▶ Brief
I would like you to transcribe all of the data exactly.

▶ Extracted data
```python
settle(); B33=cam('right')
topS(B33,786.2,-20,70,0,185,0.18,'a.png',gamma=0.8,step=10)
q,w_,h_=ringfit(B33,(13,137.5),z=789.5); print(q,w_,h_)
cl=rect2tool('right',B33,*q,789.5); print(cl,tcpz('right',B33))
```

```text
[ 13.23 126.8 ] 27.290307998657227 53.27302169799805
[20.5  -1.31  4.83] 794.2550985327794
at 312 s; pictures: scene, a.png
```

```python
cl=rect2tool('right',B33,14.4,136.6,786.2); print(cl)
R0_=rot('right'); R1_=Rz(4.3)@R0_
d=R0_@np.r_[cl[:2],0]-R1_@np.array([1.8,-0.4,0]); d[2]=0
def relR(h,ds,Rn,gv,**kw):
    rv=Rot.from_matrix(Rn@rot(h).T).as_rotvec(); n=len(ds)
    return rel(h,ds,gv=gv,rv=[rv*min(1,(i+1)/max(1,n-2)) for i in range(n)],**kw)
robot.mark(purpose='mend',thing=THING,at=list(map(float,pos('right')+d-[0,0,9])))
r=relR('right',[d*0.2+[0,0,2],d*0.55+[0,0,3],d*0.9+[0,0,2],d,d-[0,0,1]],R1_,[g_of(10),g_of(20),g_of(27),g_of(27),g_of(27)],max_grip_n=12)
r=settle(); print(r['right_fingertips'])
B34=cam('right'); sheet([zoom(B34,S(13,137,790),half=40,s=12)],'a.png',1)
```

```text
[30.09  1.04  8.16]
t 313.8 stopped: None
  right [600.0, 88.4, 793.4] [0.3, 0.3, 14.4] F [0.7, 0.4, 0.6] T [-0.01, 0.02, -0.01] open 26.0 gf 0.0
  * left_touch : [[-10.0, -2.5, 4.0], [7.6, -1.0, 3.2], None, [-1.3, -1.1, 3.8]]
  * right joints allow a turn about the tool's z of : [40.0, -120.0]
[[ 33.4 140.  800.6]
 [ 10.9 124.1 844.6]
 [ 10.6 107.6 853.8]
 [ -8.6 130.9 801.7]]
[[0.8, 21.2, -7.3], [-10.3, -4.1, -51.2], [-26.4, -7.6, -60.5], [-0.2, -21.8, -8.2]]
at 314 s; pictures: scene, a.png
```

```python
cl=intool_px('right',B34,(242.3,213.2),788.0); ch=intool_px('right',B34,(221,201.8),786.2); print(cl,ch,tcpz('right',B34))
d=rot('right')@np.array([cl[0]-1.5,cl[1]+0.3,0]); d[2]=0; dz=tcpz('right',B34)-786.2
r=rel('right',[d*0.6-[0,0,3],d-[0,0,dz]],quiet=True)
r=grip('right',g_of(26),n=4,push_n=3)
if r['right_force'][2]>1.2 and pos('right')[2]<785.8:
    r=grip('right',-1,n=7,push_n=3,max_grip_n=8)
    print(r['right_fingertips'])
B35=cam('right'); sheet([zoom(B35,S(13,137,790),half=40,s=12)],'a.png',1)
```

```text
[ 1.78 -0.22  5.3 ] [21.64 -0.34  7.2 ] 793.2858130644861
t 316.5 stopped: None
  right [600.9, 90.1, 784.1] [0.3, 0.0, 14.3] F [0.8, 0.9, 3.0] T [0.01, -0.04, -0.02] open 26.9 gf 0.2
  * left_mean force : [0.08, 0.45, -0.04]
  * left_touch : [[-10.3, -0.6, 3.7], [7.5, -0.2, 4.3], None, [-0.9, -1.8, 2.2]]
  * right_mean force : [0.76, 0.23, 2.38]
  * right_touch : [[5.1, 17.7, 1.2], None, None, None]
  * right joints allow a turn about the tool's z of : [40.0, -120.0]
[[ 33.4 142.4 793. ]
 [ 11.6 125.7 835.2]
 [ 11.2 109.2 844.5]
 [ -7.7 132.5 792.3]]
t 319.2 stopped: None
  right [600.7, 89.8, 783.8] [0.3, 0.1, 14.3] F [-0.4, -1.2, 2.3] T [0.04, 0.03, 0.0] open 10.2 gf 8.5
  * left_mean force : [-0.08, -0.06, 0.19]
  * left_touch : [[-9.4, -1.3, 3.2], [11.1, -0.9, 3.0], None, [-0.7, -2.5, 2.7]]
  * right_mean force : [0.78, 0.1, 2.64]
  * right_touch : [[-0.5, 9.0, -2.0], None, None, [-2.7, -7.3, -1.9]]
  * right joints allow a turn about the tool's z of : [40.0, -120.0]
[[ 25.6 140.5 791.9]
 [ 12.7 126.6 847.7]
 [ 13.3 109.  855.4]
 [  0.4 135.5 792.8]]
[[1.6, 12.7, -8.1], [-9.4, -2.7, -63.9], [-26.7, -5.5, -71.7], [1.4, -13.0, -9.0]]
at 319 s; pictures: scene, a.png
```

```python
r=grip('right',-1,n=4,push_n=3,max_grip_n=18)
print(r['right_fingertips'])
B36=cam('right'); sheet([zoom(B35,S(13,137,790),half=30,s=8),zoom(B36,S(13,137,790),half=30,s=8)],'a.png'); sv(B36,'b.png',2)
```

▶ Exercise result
```python
settle(); B33=cam('right')
topS(B33,786.2,-20,70,0,185,0.18,'a.png',gamma=0.8,step=10)
q,w_,h_=ringfit(B33,(13,137.5),z=789.5); print(q,w_,h_)
cl=rect2tool('right',B33,*q,789.5); print(cl,tcpz('right',B33))
```

```text
[ 13.23 126.8 ] 27.290307998657227 53.27302169799805
[20.5  -1.31  4.83] 794.2550985327794
at 312 s; pictures: scene, a.png
```

```python
cl=rect2tool('right',B33,14.4,136.6,786.2); print(cl)
R0_=rot('right'); R1_=Rz(4.3)@R0_
d=R0_@np.r_[cl[:2],0]-R1_@np.array([1.8,-0.4,0]); d[2]=0
def relR(h,ds,Rn,gv,**kw):
    rv=Rot.from_matrix(Rn@rot(h).T).as_rotvec(); n=len(ds)
    return rel(h,ds,gv=gv,rv=[rv*min(1,(i+1)/max(1,n-2)) for i in range(n)],**kw)
robot.mark(purpose='mend',thing=THING,at=list(map(float,pos('right')+d-[0,0,9])))
r=relR('right',[d*0.2+[0,0,2],d*0.55+[0,0,3],d*0.9+[0,0,2],d,d-[0,0,1]],R1_,[g_of(10),g_of(20),g_of(27),g_of(27),g_of(27)],max_grip_n=12)
r=settle(); print(r['right_fingertips'])
B34=cam('right'); sheet([zoom(B34,S(13,137,790),half=40,s=12)],'a.png',1)
```

```text
[30.09  1.04  8.16]
t 313.8 stopped: None
  right [600.0, 88.4, 793.4] [0.3, 0.3, 14.4] F [0.7, 0.4, 0.6] T [-0.01, 0.02, -0.01] open 26.0 gf 0.0
  * left_touch : [[-10.0, -2.5, 4.0], [7.6, -1.0, 3.2], None, [-1.3, -1.1, 3.8]]
  * right joints allow a turn about the tool's z of : [40.0, -120.0]
[[ 33.4 140.  800.6]
 [ 10.9 124.1 844.6]
 [ 10.6 107.6 853.8]
 [ -8.6 130.9 801.7]]
[[0.8, 21.2, -7.3], [-10.3, -4.1, -51.2], [-26.4, -7.6, -60.5], [-0.2, -21.8, -8.2]]
at 314 s; pictures: scene, a.png
```

```python
cl=intool_px('right',B34,(242.3,213.2),788.0); ch=intool_px('right',B34,(221,201.8),786.2); print(cl,ch,tcpz('right',B34))
d=rot('right')@np.array([cl[0]-1.5,cl[1]+0.3,0]); d[2]=0; dz=tcpz('right',B34)-786.2
r=rel('right',[d*0.6-[0,0,3],d-[0,0,dz]],quiet=True)
r=grip('right',g_of(26),n=4,push_n=3)
if r['right_force'][2]>1.2 and pos('right')[2]<785.8:
    r=grip('right',-1,n=7,push_n=3,max_grip_n=8)
    print(r['right_fingertips'])
B35=cam('right'); sheet([zoom(B35,S(13,137,790),half=40,s=12)],'a.png',1)
```

```text
[ 1.78 -0.22  5.3 ] [21.64 -0.34  7.2 ] 793.2858130644861
t 316.5 stopped: None
  right [600.9, 90.1, 784.1] [0.3, 0.0, 14.3] F [0.8, 0.9, 3.0] T [0.01, -0.04, -0.02] open 26.9 gf 0.2
  * left_mean force : [0.08, 0.45, -0.04]
  * left_touch : [[-10.3, -0.6, 3.7], [7.5, -0.2, 4.3], None, [-0.9, -1.8, 2.2]]
  * right_mean force : [0.76, 0.23, 2.38]
  * right_touch : [[5.1, 17.7, 1.2], None, None, None]
  * right joints allow a turn about the tool's z of : [40.0, -120.0]
[[ 33.4 142.4 793. ]
 [ 11.6 125.7 835.2]
 [ 11.2 109.2 844.5]
 [ -7.7 132.5 792.3]]
t 319.2 stopped: None
  right [600.7, 89.8, 783.8] [0.3, 0.1, 14.3] F [-0.4, -1.2, 2.3] T [0.04, 0.03, 0.0] open 10.2 gf 8.5
  * left_mean force : [-0.08, -0.06, 0.19]
  * left_touch : [[-9.4, -1.3, 3.2], [11.1, -0.9, 3.0], None, [-0.7, -2.5, 2.7]]
  * right_mean force : [0.78, 0.1, 2.64]
  * right_touch : [[-0.5, 9.0, -2.0], None, None, [-2.7, -7.3, -1.9]]
  * right joints allow a turn about the tool's z of : [40.0, -120.0]
[[ 25.6 140.5 791.9]
 [ 12.7 126.6 847.7]
 [ 13.3 109.  855.4]
 [  0.4 135.5 792.8]]
[[1.6, 12.7, -8.1], [-9.4, -2.7, -63.9], [-26.7, -5.5, -71.7], [1.4, -13.0, -9.0]]
at 319 s; pictures: scene, a.png
```

```python
r=grip('right',-1,n=4,push_n=3,max_grip_n=18)
print(r['right_fingertips'])
B36=cam('right'); sheet([zoom(B35,S(13,137,790),half=30,s=8),zoom(B36,S(13,137,790),half=30,s=8)],'a.png'); sv(B36,'b.png',2)
```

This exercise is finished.